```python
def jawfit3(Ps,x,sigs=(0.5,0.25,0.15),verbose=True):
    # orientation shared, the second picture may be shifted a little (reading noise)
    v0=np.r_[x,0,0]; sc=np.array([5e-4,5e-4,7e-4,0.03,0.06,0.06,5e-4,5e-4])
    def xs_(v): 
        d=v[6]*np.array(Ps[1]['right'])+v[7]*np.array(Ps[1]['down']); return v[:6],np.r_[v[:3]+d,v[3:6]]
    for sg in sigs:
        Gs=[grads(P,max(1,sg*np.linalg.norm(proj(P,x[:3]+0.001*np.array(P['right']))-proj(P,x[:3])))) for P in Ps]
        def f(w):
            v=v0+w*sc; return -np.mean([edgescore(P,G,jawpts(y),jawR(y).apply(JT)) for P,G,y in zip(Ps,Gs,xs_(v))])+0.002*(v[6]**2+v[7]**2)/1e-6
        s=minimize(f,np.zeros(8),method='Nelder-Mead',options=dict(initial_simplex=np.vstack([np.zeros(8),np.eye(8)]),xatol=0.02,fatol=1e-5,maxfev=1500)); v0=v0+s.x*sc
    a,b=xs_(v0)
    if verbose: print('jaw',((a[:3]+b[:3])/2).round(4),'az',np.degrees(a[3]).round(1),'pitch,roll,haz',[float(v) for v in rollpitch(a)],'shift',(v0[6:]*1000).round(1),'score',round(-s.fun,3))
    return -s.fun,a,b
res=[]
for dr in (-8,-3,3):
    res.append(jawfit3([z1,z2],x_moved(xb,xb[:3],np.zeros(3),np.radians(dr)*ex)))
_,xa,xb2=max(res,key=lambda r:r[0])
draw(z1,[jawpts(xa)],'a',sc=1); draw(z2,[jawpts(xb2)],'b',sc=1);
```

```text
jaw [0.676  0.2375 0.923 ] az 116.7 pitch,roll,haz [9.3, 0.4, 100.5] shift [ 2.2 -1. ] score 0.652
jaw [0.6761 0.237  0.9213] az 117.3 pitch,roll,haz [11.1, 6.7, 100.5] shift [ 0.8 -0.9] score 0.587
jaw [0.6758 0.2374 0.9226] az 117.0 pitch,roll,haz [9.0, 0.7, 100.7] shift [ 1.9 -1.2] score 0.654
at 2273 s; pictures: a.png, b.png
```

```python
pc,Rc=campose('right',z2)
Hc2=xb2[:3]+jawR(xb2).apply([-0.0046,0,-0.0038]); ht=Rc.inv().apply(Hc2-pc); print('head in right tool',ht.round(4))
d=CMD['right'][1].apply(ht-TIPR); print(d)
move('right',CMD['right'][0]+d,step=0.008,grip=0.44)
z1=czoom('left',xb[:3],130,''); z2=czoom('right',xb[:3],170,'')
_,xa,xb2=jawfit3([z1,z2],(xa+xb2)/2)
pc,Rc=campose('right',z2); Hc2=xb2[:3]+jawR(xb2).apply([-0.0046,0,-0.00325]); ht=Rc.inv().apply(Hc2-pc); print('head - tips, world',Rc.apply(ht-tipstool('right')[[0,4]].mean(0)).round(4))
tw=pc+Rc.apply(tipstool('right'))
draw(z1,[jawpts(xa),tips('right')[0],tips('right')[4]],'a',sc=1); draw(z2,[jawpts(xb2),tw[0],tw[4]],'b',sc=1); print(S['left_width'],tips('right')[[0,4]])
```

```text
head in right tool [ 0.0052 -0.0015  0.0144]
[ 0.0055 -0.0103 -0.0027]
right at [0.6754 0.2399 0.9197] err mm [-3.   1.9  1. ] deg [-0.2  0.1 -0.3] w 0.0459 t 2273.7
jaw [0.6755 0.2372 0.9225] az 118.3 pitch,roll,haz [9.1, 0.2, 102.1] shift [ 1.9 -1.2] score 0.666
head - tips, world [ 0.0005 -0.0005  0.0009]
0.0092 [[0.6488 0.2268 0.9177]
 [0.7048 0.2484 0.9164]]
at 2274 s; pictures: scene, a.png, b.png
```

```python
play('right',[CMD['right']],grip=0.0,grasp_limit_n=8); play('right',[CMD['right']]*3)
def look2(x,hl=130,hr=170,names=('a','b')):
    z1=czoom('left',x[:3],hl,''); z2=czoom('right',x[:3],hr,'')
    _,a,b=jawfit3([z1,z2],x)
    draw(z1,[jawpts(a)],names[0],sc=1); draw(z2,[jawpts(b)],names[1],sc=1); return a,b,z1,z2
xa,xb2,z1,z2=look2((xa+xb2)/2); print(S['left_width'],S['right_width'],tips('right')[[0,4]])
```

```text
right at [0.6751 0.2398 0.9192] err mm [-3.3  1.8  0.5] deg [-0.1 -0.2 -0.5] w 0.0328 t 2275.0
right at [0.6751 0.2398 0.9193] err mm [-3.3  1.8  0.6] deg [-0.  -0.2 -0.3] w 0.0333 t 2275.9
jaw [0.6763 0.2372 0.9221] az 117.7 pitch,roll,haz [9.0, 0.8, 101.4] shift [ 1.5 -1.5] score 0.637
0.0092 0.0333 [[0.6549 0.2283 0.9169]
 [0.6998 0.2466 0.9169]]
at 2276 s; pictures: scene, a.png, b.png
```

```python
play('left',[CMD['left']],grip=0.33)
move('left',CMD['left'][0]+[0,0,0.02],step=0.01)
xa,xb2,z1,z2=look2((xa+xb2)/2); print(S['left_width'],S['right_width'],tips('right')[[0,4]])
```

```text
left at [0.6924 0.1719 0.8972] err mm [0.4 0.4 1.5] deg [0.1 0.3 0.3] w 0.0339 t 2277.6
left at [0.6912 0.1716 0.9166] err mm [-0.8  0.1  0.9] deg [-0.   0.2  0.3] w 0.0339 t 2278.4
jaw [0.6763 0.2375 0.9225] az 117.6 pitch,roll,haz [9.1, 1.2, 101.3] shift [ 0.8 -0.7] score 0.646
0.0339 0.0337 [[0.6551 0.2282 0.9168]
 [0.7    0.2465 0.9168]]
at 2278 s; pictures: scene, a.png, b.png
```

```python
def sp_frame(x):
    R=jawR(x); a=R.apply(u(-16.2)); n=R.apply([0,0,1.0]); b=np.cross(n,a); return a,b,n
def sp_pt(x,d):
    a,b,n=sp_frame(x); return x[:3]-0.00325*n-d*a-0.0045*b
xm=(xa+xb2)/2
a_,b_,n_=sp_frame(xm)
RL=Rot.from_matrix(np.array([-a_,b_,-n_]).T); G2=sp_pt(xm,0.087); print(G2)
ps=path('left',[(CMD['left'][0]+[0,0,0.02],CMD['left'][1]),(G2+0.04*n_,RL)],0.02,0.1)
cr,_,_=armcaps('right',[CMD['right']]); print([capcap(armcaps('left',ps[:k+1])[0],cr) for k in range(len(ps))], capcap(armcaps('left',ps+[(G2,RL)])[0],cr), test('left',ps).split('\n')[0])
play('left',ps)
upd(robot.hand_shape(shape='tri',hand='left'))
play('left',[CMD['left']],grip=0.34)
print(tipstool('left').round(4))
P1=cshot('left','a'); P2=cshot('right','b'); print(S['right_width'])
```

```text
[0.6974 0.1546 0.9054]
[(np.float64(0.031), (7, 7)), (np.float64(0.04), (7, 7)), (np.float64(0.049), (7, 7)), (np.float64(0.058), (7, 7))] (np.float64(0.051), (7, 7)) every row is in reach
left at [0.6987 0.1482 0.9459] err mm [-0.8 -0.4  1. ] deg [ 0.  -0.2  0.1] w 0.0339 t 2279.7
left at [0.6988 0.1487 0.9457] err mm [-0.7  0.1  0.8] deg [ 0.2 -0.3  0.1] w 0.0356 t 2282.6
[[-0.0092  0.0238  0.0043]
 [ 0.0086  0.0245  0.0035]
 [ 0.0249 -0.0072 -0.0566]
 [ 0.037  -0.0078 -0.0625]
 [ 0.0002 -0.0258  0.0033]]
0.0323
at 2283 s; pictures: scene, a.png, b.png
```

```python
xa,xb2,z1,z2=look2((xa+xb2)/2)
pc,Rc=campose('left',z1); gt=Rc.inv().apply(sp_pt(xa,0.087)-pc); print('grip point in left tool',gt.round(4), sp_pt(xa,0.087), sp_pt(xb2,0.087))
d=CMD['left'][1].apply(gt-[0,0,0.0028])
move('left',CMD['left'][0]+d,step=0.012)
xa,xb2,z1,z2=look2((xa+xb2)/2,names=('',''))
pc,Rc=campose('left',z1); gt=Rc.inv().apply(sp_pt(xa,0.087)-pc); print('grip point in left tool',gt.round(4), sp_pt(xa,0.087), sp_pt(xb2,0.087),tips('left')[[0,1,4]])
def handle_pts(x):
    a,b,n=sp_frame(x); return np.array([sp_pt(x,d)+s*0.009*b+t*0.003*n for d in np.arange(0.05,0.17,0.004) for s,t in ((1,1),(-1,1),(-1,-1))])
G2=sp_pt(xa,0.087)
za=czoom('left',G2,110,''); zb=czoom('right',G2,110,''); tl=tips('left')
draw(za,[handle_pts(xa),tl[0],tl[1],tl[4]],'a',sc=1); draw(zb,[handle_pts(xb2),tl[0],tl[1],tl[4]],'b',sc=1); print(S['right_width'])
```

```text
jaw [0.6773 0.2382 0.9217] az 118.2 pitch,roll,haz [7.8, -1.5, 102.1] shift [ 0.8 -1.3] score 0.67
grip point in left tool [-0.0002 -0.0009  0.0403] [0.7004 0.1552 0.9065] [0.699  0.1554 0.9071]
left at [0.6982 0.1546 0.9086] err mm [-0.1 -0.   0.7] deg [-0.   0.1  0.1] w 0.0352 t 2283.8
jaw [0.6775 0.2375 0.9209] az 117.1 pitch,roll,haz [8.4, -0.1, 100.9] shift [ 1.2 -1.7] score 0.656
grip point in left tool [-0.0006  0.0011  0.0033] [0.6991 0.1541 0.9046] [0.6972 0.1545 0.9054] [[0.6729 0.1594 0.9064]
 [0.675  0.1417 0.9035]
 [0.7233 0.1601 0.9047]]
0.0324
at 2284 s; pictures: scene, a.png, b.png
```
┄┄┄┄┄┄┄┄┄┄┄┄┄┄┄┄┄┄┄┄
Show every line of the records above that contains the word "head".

Hc2=xb2[:3]+jawR(xb2).apply([-0.0046,0,-0.0038]); ht=Rc.inv().apply(Hc2-pc); print('head in right tool',ht.round(4))
pc,Rc=campose('right',z2); Hc2=xb2[:3]+jawR(xb2).apply([-0.0046,0,-0.00325]); ht=Rc.inv().apply(Hc2-pc); print('head - tips, world',Rc.apply(ht-tipstool('right')[[0,4]].mean(0)).round(4))
head in right tool [ 0.0052 -0.0015  0.0144]
head - tips, world [ 0.0005 -0.0005  0.0009]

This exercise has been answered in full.